Owner Heidi Schwegler at Yucca Valley Material Lab in Yucca Valley.
Jodie Cavalier, an interdisciplinary artist, pours molten aluminum into molds made earlier in the week.
(Allen J. Schaben / Los Angeles Times)
“This is the closest Derek and I could get to L.A. and afford it,” said Schwegler, referring to her partner, Derek Monypeny, who works with musicians. “And I think if you ask a lot of artists out here, they’ll say the same thing. It’s as close as you can get and be a really decent place to live and have a huge studio and still be within driving distance of an art center.”
It’s this passion and energy that pull artists east. Every workshop sells out, attracting hot-shot artists and retired high school teachers alike. “It’s really amazing to see my art and pedagogical practice come together outside of myself — in the form of a curved metal building plopped in the Mojave Desert,” Schwegler said. “Never would I have imagined this when we bought this property in 2018.”
The Lab has become a landing place for out-of-town artists and people looking for a way to plug into the desert scene. Many artists in Yucca Valley moved there on a whim after visiting for a weekend, much like Schwegler.
“I built this program because I was really afraid I would become a total recluse out here, because I didn’t think anybody was out here,” Schwegler said. “Come to find out, it’s just like that saying: ‘If you build it, they will come.’”
An artist and self-proclaimed materials junkie, Schwegler has pulled together funding from various sources, including AHA Projects, a nonprofit organization that supports creators, to cover residency and workshop costs, including airfare for teachers and housing for artists. Schwegler also often works with artists from the desert and Los Angeles for trade.

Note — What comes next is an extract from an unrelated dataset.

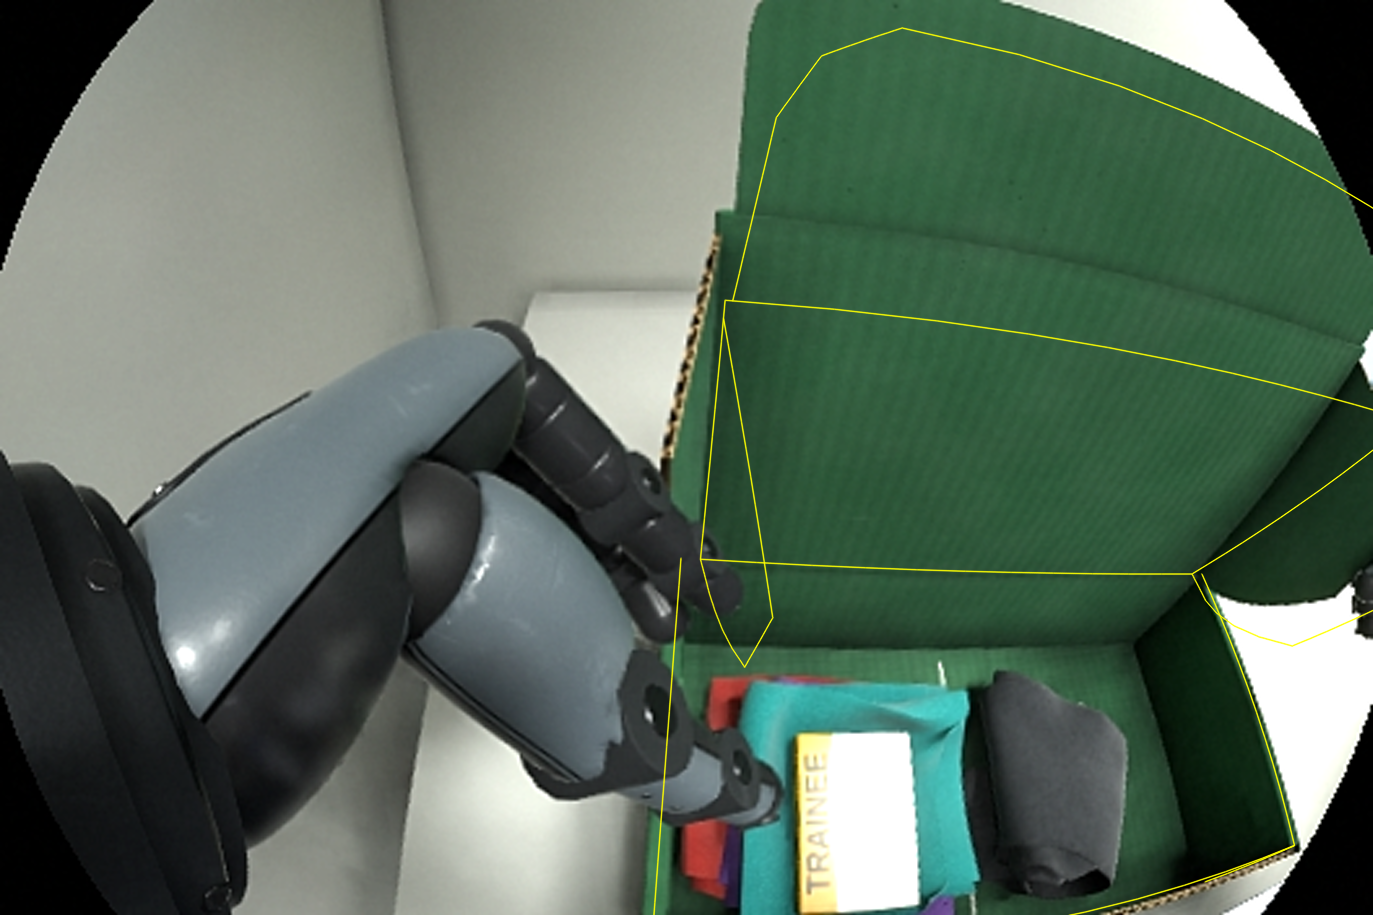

The Lab’s growing community has been cited as a reason why L.A. artists stay in the high desert — being able to see familiar faces at one or two cultural events a weekend is a balm after the smorgasbord and sprawl of the Southland.
The Yucca Valley Material Lab, as seen from above.
Haydeé Jiménez, an artist in residence at Yucca Valley Material Lab, wears a protective Kevlar apron during a bronze and aluminum workshop.
Students in the foundry casting in bronze and aluminum workshop pour molten aluminum into molds that were made earlier in the week.
In 2016, artists Ry Rocklen and Carolyn Pennypacker Riggs realized that a mortgage in the desert would be cheaper than a storage unit in Los Angeles. “I had a bunch of my ‘Trophy Modern’ furniture in storage and realized we could decorate our house with it and have a place to visit on the weekends,” said Rocklen, of a series of sculptures he made for an exhibit.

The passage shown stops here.